Monday, April 28, 2008

Book Review Catch-up

Here's what I've been reading for the past few weeks...

I Rode a Horse of Milk White Jade

Diane L Wilson, 232 pages, 1998.
Historical Fiction set on the plains of Mongolia in the 14th Century. Oyuna was crippled at a young age when a horse trod on her foot. This is the story of how she overcomes the bad luck of such an accident. It reminded me a bit of Mulan -- a great adventure that takes a girl to the door of the Khan himself.

Tuesdays with Morrie
Mitch Albom, 192 pages, 1997.
Our RS book club book for the month, this one is perennially popular. It tells the true story of a young man and his favorite college professor.
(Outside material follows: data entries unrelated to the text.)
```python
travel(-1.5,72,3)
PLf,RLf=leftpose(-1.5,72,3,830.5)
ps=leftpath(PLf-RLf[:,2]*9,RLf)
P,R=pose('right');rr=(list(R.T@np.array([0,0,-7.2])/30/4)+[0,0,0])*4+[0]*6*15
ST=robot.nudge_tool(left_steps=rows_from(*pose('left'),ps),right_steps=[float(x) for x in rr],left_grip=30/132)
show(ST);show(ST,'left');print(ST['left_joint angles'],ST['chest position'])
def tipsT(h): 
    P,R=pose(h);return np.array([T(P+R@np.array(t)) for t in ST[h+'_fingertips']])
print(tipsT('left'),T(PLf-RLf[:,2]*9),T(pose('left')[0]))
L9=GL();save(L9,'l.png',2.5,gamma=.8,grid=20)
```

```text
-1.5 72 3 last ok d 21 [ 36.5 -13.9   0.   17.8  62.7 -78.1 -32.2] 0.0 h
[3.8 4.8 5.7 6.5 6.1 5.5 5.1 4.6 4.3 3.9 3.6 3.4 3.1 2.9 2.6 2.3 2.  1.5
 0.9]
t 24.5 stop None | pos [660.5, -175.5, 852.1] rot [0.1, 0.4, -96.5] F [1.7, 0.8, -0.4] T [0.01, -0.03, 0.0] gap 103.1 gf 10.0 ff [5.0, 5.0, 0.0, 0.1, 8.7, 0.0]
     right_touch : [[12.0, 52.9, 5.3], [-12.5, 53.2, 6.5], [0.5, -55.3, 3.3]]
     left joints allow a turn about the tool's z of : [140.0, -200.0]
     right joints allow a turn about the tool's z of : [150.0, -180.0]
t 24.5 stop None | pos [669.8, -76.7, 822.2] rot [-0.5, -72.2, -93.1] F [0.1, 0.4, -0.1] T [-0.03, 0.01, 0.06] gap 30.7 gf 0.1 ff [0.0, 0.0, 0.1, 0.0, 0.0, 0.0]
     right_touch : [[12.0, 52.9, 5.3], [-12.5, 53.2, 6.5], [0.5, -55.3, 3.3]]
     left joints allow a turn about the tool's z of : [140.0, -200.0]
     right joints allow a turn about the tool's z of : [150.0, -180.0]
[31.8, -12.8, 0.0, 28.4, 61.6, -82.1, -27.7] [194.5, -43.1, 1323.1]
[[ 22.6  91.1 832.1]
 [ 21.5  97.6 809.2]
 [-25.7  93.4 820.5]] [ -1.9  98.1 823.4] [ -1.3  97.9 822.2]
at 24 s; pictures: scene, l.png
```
When this kind and generous professor is diagnosed with ALS (Lou Gehrig's disease), he has some life lessons to share. This was an enjoyable and quick read, and I was able to distill some gems to think about. I confess I liked Albom's The Five People You Meet in Heaven better, but this one was good too and worth a read.

Our Only May Amelia
Jennifer L. Holm, 253 pages, 1999.
Some more historical fiction, this piece was inspired by the diary of one of the author's ancestors (great grandmother? I can't remember). It has a diary-like feel because it is told in the first person and is episodic, but Holm has dispensed with dated entries. The format works well and we get a little glimpse into the life of a 12 year old girl who is settling in the Pacific Northwest. She is the only girl in the settlement, and seems to find herself in trouble more often than not. A Newbery Honor.

The Professor's Daughter

Johann Sfar & Emmanuel Guibert, translated by Alexis Siegel, 64 pages, 2007.
This is a short little graphic novel that was originally published in France in the '90's. I heard about it because it won the best YA graphic novel award from the Cybils (Children's and YA Blogger's Choice Awards -- for some good books click on the list of finalists in green on the top right.) Anyway, the idea is that the professor's daughter, Lillian, falls for one of the professor's mummies, Imhotep IV when he comes to life. Hilarous randomness ensues. Nobody seems to mind that he's a mummy too much, and the plot twists and turns from tea and crumpets to murder and shanghai -- Queen Victoria herself gets tossed in the River Thames! Fun, and a super quick read (it snuck ahead in line because I picked it up to read during lunch and finished it on accident).

1 comment:

Liz said...

Here's some historical fiction for you, sure to be enjoyed not only by adults but also by young adults: El Tigre by John Manhold. It follows a young man, Johann, from Prussia (think old Spanish Aristocracy) to the United States (some stops in between, naturally, with action and adventure), where he helps establish Texas and California. Lots of action, lots of historical material woven in so expertly that all you'll really notice is the story.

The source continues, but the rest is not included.